Olivier Millet, président du directoire d’Eurazeo PME et membre du conseil exécutif du MEDEF, estime que la raison d’être, à la fois composante d’une démarche ESG1 et aboutissement du rôle de l’entreprise, permet un équilibre pérenne de l’ensemble des parties prenantes. L’ancien président de France Invest encourage donc les acteurs du Private Equity, « contributeur à la construction des écosystèmes de demain », à s’emparer du sujet pour créer « une finance durable, verte et inclusive ».

Jusqu’où sommes-nous prêts à nous engager, et jusqu’où devrions nous aller ? Telles sont les interrogations au coeur des équipes de gouvernance politique et économique de notre époque, en France et partout dans le monde. Il faut agir, il faut s’adapter, il faut révolutionner. Il faut aller vite, et il faut que ce soit global.

Il y a encore quinze ans pourtant, prêcher le sens, la responsabilité, l’engagement ou encore la raison d’être d’une entreprise prêtait à sourire, et certains précurseurs en la matière étaient alors étiquetés de crypto communiste ou d’Ayatollah vert. En effet, l’entreprise était alors généralement restreinte à sa production de richesses, elle devait être rentable. Pour subsister, pour maintenir et créer des emplois, pour permettre à d’autres entreprises de prospérer, pour s’adapter et innover, et pour reverser des dividendes à ses actionnaires.

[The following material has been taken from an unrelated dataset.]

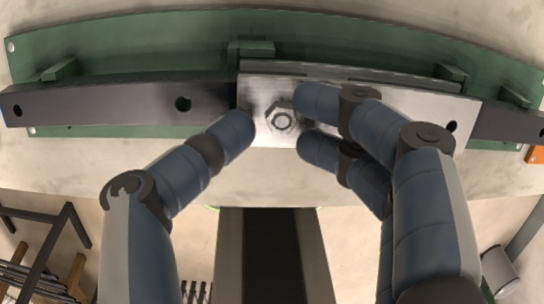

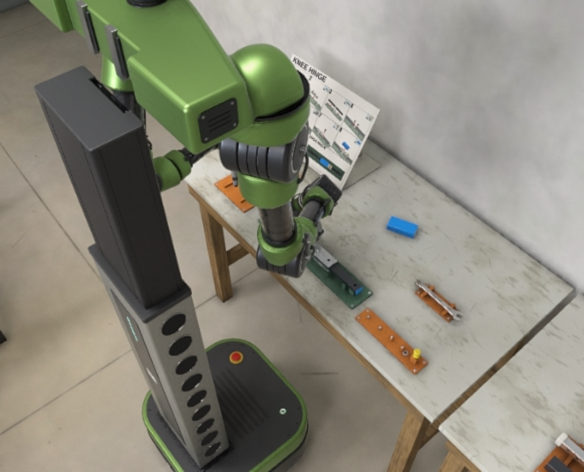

Désormais, l’entreprise doit toujours être rentable, mais elle ne peut plus se limiter à la recherche simple du profit. En effet, plus d’un Français sur deux considère que l’entreprise doit être utile pour la société dans son ensemble devant ses clients (34%), ses collaborateurs (12%) ou ses actionnaires (3%)2. Elle doit être le lieu de création et de partage de valeurs et prendre en compte les enjeux liés à son activité, regroupés sous le sigle ESG : environnementaux, sociaux et de gouvernance.

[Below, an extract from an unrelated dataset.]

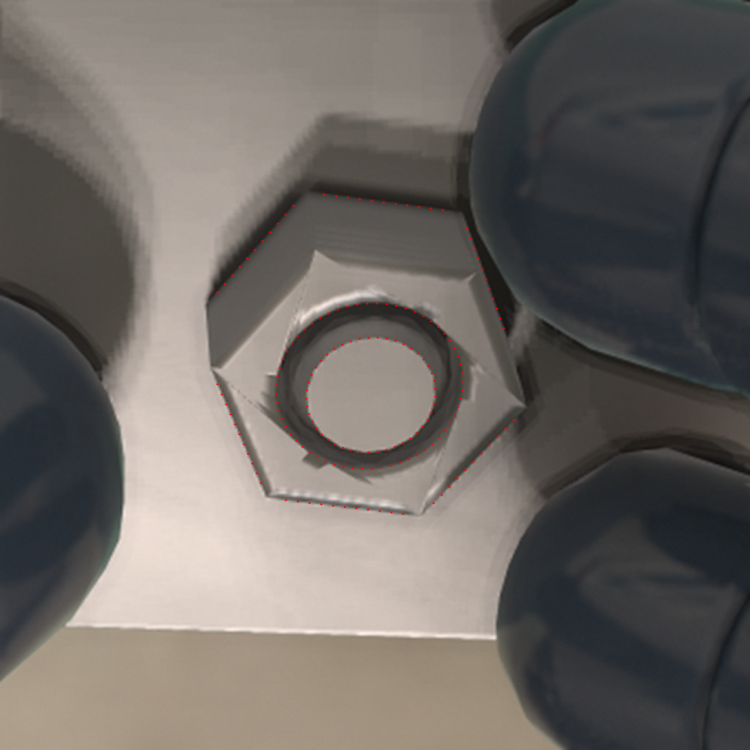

En quinze ans, ces politiques se sont développées et sont désormais généralisées. Les paradigmes de la responsabilité et de la durabilité sont omniprésents : dans les organisations, la publicité et le marketing, les programmes politiques, les industries, les médias… et peut-être demain dans le statut légal de nos entreprises. L’ESG est partout et son intégration au sein des activités et stratégies économiques devient un élément attractif dans de nombreux secteurs, y compris celui du non-coté. Dans la lignée de cet essor est apparue il y a deux ans la notion de label « raison d’être », qui tend de plus en plus à se normaliser. À la fois composante d’une démarche ESG et aboutissement du rôle de l’entreprise, la raison d’être est finalement une manière de formaliser cette évolution de nos sociétés et de ses considérations. C’est aussi la recherche et la synthétisation d’un équilibre pérenne destiné à l’ensemble des parties prenantes de l’entreprise, d’un consensus fragile mais nécessaire.

 

L’entreprise doit être le lieu de création et de partage de valeurs et prendre en compte les enjeux liés à son activité, regroupés sous le sigle ESG : Environnementaux, Sociaux et de Gouvernance.

 

Une concrétisation du contrat entre parties prenantes

Une entreprise, en tant qu’organisation, est composée de différents acteurs ayant chacun pour objectifs la préservation de leurs intérêts et la majoration de leurs gains personnels. Les dividendes pour les actionnaires, la rémunération et les conditions sociales pour les salariés, ou encore la qualité et l’éthique, mais au prix le plus bas, pour le client, qu’il soit fournisseur ou consommateur.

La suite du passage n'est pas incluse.